The bill passed the Senate Judiciary Committee and the Senate Governance and Finance Committee this week with unanimous support.

SB 251 seeks to incentivize businesses to proactively take steps to become accessible by providing them with 90 days from receiving a Certified Access Specialist (CASp) report to resolve any violations identified without being subject to statutory penalties or litigation costs. This proposal will assist businesses that are trying to ensure they are compliant with the law from being subject to frivolous claims or litigation.

SB 251 also provides a limited time period for businesses to resolve minor, technical construction-related standards that do not actually impede access to the public accommodation. Specifically, SB 251 provides businesses with 15 days from the service of the summons and complaint to resolve any alleged violation regarding signage, parking lot striping, and truncated domes.

This limited period will provide a business owner the opportunity to devote financial resources to resolving these minor issues before being subjected to statutory penalties and attorney fees.

Click here to read an analysis of the bill.

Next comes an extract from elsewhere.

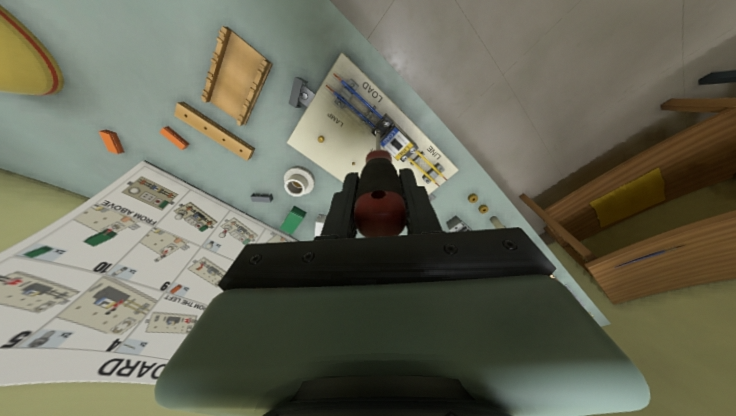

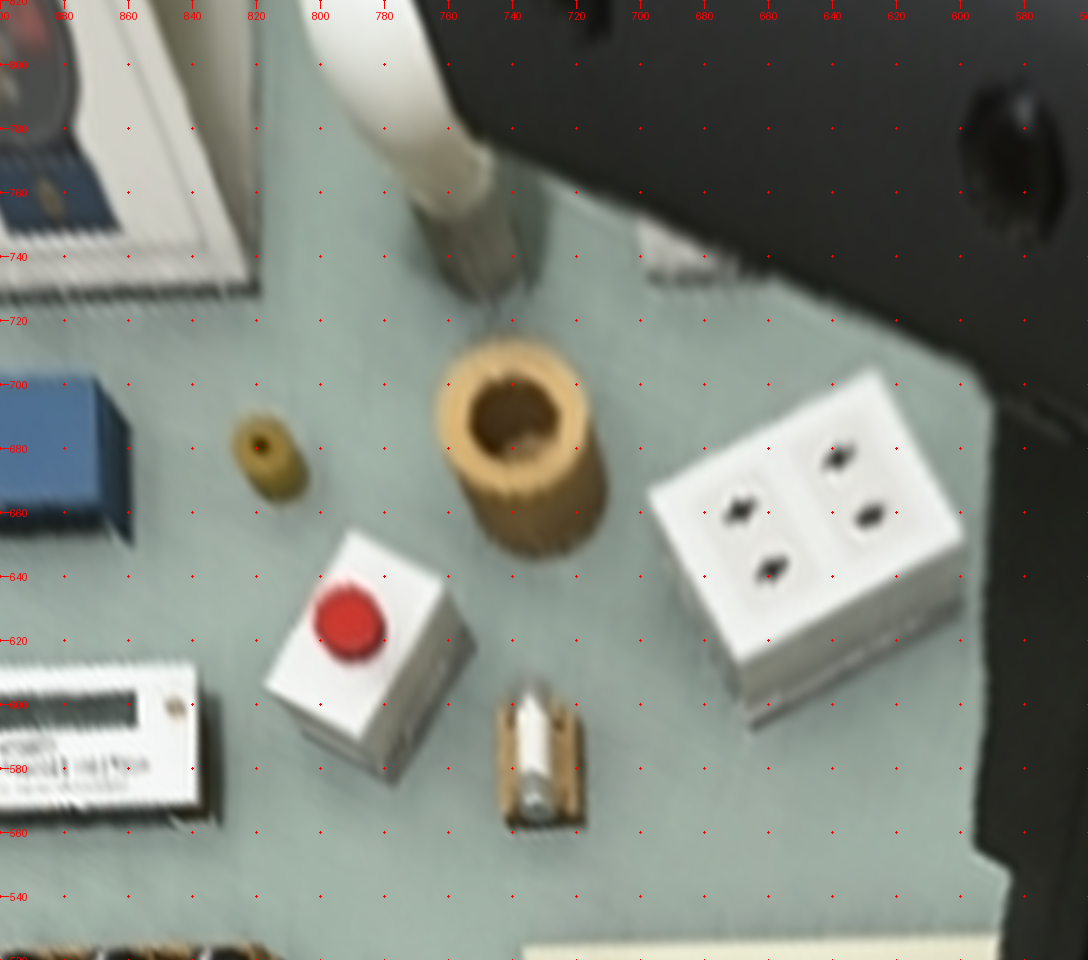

BOMA California is part of a coalition working to move this bill forward.

AED Bills Move Forward

Two bills in the California State Legislature addressing the issue of Automated External Defibrillators (AED) in commercial buildings passed the Senate Judiciary Committee this week and will head to the Senate Floor.

SB 658 Hill – Addresses onerous training requirements. BOMA California testified in support of this bill which is intended to reform requirements that need to be met in order to for a property owner to receive limited liability protections under the law. BOMA members feel this is a priority as it is the main reason that AEDs are not more widespread.

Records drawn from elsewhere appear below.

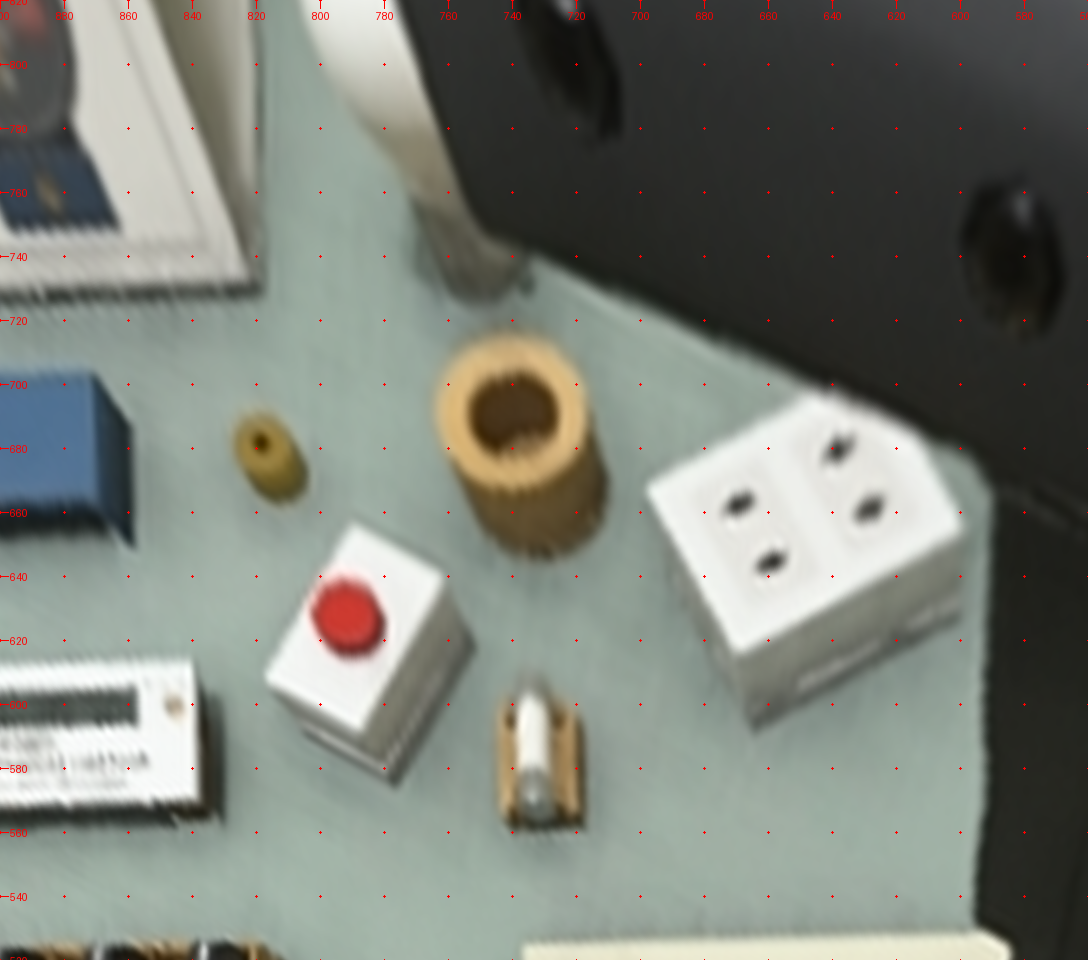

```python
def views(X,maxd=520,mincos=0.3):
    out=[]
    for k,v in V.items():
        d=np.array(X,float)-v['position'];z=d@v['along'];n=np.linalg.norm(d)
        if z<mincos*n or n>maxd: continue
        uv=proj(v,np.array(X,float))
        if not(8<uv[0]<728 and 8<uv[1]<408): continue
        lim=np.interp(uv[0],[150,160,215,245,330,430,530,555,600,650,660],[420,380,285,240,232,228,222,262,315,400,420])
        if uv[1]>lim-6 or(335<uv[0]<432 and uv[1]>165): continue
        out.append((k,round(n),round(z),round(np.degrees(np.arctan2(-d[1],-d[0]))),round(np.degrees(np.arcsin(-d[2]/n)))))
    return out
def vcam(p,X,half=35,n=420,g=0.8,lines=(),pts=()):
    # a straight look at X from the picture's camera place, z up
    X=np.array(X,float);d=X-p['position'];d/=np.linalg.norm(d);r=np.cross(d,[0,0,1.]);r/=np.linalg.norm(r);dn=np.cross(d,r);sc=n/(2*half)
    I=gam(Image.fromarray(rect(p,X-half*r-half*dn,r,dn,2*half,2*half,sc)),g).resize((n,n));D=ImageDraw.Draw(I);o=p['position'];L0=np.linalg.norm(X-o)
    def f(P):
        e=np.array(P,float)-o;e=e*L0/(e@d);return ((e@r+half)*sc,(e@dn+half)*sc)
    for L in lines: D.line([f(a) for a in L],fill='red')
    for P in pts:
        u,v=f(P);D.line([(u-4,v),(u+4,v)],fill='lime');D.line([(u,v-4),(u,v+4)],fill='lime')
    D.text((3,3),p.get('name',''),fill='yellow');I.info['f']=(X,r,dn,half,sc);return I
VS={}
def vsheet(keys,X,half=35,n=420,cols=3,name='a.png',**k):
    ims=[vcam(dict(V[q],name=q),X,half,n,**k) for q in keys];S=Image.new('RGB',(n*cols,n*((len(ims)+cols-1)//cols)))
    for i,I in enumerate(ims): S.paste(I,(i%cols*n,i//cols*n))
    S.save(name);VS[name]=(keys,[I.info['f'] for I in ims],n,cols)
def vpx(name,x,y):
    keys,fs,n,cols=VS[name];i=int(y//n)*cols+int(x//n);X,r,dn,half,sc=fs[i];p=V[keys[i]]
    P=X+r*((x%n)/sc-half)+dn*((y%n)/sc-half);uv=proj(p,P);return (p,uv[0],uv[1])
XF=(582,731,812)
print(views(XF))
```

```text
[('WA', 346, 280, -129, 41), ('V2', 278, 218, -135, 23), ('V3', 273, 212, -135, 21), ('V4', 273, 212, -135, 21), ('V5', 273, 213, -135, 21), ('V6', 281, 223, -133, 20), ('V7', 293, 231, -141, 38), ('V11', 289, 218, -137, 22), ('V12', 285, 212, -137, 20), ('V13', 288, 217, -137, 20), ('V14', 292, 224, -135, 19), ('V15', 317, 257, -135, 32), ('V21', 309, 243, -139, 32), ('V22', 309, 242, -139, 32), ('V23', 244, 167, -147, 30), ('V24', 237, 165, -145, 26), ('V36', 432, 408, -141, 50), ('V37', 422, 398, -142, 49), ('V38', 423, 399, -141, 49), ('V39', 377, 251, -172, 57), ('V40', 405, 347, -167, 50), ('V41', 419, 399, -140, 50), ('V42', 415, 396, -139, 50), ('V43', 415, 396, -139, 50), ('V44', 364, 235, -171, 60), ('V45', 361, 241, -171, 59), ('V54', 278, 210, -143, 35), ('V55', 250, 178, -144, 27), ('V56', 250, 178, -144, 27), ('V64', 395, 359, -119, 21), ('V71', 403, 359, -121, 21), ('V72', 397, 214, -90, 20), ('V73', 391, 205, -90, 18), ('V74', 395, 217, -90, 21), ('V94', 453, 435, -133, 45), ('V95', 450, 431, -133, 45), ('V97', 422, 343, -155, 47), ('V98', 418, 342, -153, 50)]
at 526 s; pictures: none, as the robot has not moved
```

SB 287 Hueso – Mandates installations in new buildings with 200+ occupancy. BOMA California testified in opposition to this bill for a number of reasons, but most importantly we do not believe the state should mandate these devices when it knows that property owners currently cannot comply with many of the issues addressed in AB 658.

This bill passed committee with the minimum number of votes needed, 4-2. Both Republicans on the committee opposed the measure and one Democrat chose not to vote.

We will continue to work with both authors and hope that we can work out some of the technical issues related to building occupancy related to SB 287.